De kashayasjerp bedekt onze lichamen; de verschillende voorschriften doordringen ons wezen. Wij hebben hen verkregen dankzij de diepgaande vriendelijkheid van onze leraren en ouderlingen. Als we een kleine verwezenlijking zoeken kunnen we slechts onszelf bevoordelen. Binnenin het Grote Voertuig is onze wens om alle wezens te bevoordelen. Op deze manier kunnen we zowel wereldlijke als wereldoverstijgende leraren en ouderlingen plezieren.

 

Dit is de derde reden en voorwaarde voor het voortbrengen van de aspiratie voor het verwezenlijken van Bodhi.

 

 

  1. De Vriendelijkheid van Donoren

 

Wat is indachtigheid van de vriendelijkheid van donoren? Geeneen van de materialen die we in ons dagelijks leven gebruiken behoord aan ons toe. Pap en rijst voor onze twee maaltijden, kledij voor de vier seizoenen, medicijnen voor onze ziekten – al de onkosten voor onze fysieke behoeften – worden bekostigd door de arbeid van anderen. Om ons te voorzien werken ze hard door de akkers om te ploegen, maar kunnen nauwelijks zelf rondkomen, terwijl wij comfortabel zitten om ons voedsel te ontvangen zijn we nog steeds ontevreden. Onze donoren spinnen en weven zonder te stoppen en ondergaan nog steeds ontberingen, terwijl wij comfortabel zijn met meer kleren dan dat we kunnen dragen. We zijn ons er zelfs ervan onbewust dat we datgene moeten koesteren dat we hebben.

 

Ze leven gedurende hun gehele levens in armzalige en nederige woningen tussen zenuwslopende herrie, terwijl wij in uitgestrekte binnenplaatsen en verlaten hallen verblijven te midden van verfijndheid en rust gedurende het gehele jaar. Ze offeren de vruchten van hun arbeid om onze ijdelheid te bekostigen; hoe kunnen onze harten vredig zijn? Is het redelijk om andermans zijn goederen te gebruiken om onze eigen lichamen te onderhouden? Als we falen om zowel meedogend en wijs te zijn en om onszelf te versieren met zowel zegeningen als wijsheid, zodat de gelovige donoren gezegend worden met vriendelijkheid en levende wezens verlossing verkrijgen, zelfs dan zal één rijstkorrel een schuld veroorzaken. Het zal moeilijk zijn om aan een slechte vergelding te ontsnappen.

 

Dit is de vierde reden en voorwaarde voor het voortbrengen van de aspiratie voor het verwezenlijken van Bodhi.

 

 

  1. De Vriendelijkheid van Levende Wezens

 

Wat is indachtigheid van de vriendelijkheid van levende wezens? Tijdens leven na leven vanaf lang verstreken kalpa’s ben ik en ieder ander levend wezen elkaars vader en moeder geweest. We zijn goed voor elkaar geweest.
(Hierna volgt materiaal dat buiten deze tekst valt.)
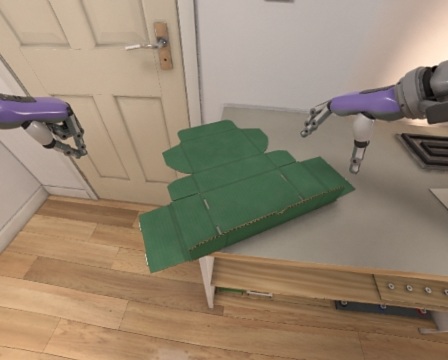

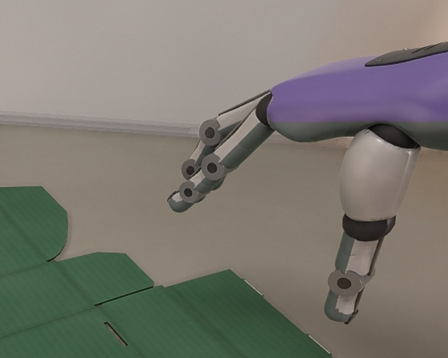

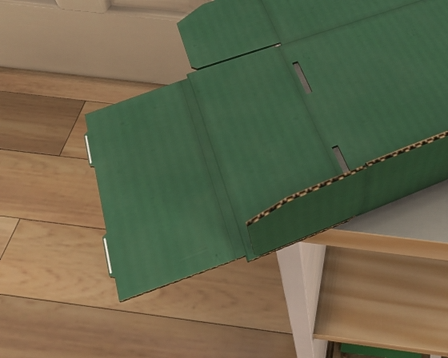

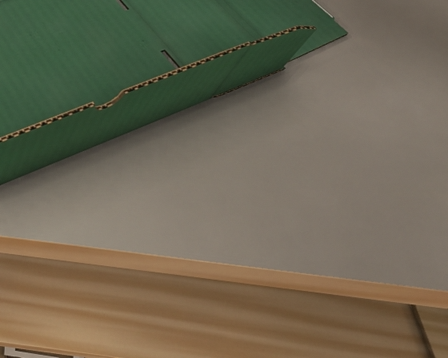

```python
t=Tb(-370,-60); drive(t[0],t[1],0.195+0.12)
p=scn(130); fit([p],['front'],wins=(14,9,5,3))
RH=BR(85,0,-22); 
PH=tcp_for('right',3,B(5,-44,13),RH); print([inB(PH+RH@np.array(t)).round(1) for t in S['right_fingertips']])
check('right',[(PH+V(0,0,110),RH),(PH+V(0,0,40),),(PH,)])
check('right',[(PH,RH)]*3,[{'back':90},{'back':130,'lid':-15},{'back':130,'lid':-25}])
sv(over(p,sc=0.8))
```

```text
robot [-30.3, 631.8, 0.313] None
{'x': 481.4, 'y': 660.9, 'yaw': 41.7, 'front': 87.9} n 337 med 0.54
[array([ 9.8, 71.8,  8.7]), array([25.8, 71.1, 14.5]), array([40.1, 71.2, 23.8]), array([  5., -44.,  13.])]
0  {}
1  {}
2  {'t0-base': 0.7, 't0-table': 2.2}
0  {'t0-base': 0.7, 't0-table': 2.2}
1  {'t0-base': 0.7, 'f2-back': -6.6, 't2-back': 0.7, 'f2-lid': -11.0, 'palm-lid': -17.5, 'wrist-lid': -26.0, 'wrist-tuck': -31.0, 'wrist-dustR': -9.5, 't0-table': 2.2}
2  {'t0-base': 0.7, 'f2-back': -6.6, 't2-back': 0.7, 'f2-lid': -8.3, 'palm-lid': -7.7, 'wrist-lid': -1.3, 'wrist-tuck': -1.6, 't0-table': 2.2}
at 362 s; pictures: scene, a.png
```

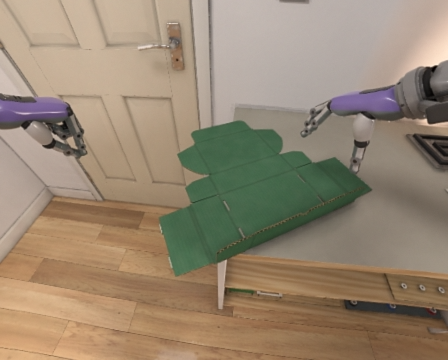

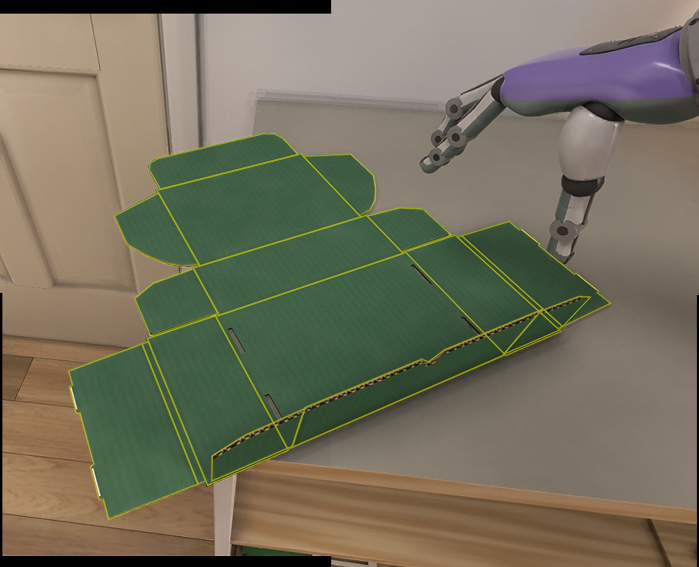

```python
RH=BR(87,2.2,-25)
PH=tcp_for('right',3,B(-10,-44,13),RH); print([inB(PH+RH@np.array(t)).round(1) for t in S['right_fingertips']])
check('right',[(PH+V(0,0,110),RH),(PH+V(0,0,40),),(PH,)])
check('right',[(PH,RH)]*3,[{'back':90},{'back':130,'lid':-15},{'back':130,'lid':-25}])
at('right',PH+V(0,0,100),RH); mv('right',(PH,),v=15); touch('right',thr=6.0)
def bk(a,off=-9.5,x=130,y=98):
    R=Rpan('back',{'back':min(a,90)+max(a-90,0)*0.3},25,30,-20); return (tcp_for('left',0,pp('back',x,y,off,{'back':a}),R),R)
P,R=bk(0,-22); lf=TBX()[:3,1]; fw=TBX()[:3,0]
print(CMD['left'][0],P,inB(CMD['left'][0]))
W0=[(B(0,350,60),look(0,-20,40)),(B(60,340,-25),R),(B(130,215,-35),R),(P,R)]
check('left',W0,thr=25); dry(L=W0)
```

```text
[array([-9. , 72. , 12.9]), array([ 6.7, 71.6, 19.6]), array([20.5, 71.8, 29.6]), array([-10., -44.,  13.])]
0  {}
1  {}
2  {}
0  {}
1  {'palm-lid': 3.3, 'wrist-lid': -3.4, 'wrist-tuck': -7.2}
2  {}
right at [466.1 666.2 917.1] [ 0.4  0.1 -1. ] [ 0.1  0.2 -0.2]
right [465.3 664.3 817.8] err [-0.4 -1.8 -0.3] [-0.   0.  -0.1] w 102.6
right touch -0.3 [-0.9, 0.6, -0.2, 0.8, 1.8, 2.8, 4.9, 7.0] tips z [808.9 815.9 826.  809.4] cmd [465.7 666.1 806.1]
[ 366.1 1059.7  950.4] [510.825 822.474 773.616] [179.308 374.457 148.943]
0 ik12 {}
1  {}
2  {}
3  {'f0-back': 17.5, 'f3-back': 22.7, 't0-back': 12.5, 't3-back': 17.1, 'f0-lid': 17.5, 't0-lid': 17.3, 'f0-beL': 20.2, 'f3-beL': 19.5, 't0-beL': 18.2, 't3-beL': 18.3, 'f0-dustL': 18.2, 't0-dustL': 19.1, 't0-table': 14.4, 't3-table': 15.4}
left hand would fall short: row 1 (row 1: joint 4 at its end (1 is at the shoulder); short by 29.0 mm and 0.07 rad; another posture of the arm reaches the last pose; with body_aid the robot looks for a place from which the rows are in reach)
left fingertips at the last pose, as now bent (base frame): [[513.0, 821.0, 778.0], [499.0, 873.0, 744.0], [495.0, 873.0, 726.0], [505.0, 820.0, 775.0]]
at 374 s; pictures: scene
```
Ook al heeft het verstrijken van tijd ons nu gescheiden en in onze verwardheid herkennen we elkaar niet meer, het is enkel logisch dat we hen terugbetalen voor hun moeite. Hoe kunnen we weten of dat we gedurende vorige levens zonen waren van degene die nu vacht en hoorns dragen? Hoe kunnen we weten of dat degene die nu over de vloer kruipen en in de lucht vliegen niet onze vaders waren gedurende vorige levens?

 

Onze ouders waakte onafgebroken over ons maar we verlieten hen toen we jong waren; we zijn opgegroeid en zijn hun gezichten vergeten. Hoeveel minder herinneren we onze families en vrienden van vorige leven, en nu is het moeilijk om ons te herinneren of we eens Smith of Jones hebben geheten. Terwijl onze voorouders in de hellen huilen en schreeuwen of continue als hongerige geesten worden herboren, wie is zich bewust van hun lijden en pijn? Ze vergaan van de honger; wie hoort hun smeekbede? Ik kan hun niet zien of horen maar ze moeten naar redding en bevrijding aan het zoeken zijn. De Soetra’s verhelderen deze situatie met uitzonderlijke helderheid. Enkel de Boeddha kan deze woorden gesproken hebben. Hoe kunnen mensen met onjuiste zienswijzen zich hiervan bewust zijn?

 

Om deze redenen zien Bodhisattva’s, dat zelfs maden en mieren hun ouders waren in vorige levens en de potentie hebben om in de toekomst Boeddha’s te worden. Ze bedenken altijd manieren om hen te helpen en herinneren om hun vriendelijkheid terug te betalen.

 

Dit is de vijfde reden en voorwaarde voor het voortbrengen van de aspiratie voor het verwezenlijken van Bodhi.

 

 

  1. Het Lijden in Geboorte en Sterven

 

Wat is indachtigheid van het lijden in geboorte en sterven? Sinds verre kalpa’s in het verleden zijn levende wezens en ik altijd verwikkeld geweest in geboorte en sterven en hebben geen bevrijding verkregen. Ofwel onder mensen of in de hemelen, in deze wereld of een andere, we zijn ontelbare keren gestegen en gedaald. We stijgen of dalen in een ogenblik – plotseling een god, plotseling een mens, plotseling een dier, een hongerige geest of een bewoner van de hellen.

 

We verlaten de zwarte poort in de ochtend maar keren s’avonds terug. We klimmen voor een korte tijd uit de put van ijzer maar vallen er dan weer terug in. Terwijl we de berg van messen beklimmen worden onze lichamen gesneden totdat er geen enkel stukje vlees overblijft. Bij het beklimmen van de boom van zwaarden worden onze harten opengesneden. Het hete ijzer stilt onze honger niet; bij het doorslikken worden de lever en ingewanden verbrand. Het brouwsel van kokend koper lest onze dorst niet; bij het drinken wordt het vlees en de botten opgelost. Scherpen zagen zagen het lichaam aan stukken; eenmaal in stukken komt het weer samen. Slimme winden blaast het lichaam; het sterft maar keert weer snel terug tot leven. In de stad van razend vuur, ondergaan we de geluiden van bloedstollende kreten en gejammer. In de pot van kokend olie horen we enkel geschreeuw van ondragelijke pijn. Het lichaam begint te bevriezen en te verharden en lijkt op een blauwe lotusbloem die een knop vormt. Dan breekt het vlees en de adders open zodat het lichaam op een rode lotusbloem in bloei lijkt.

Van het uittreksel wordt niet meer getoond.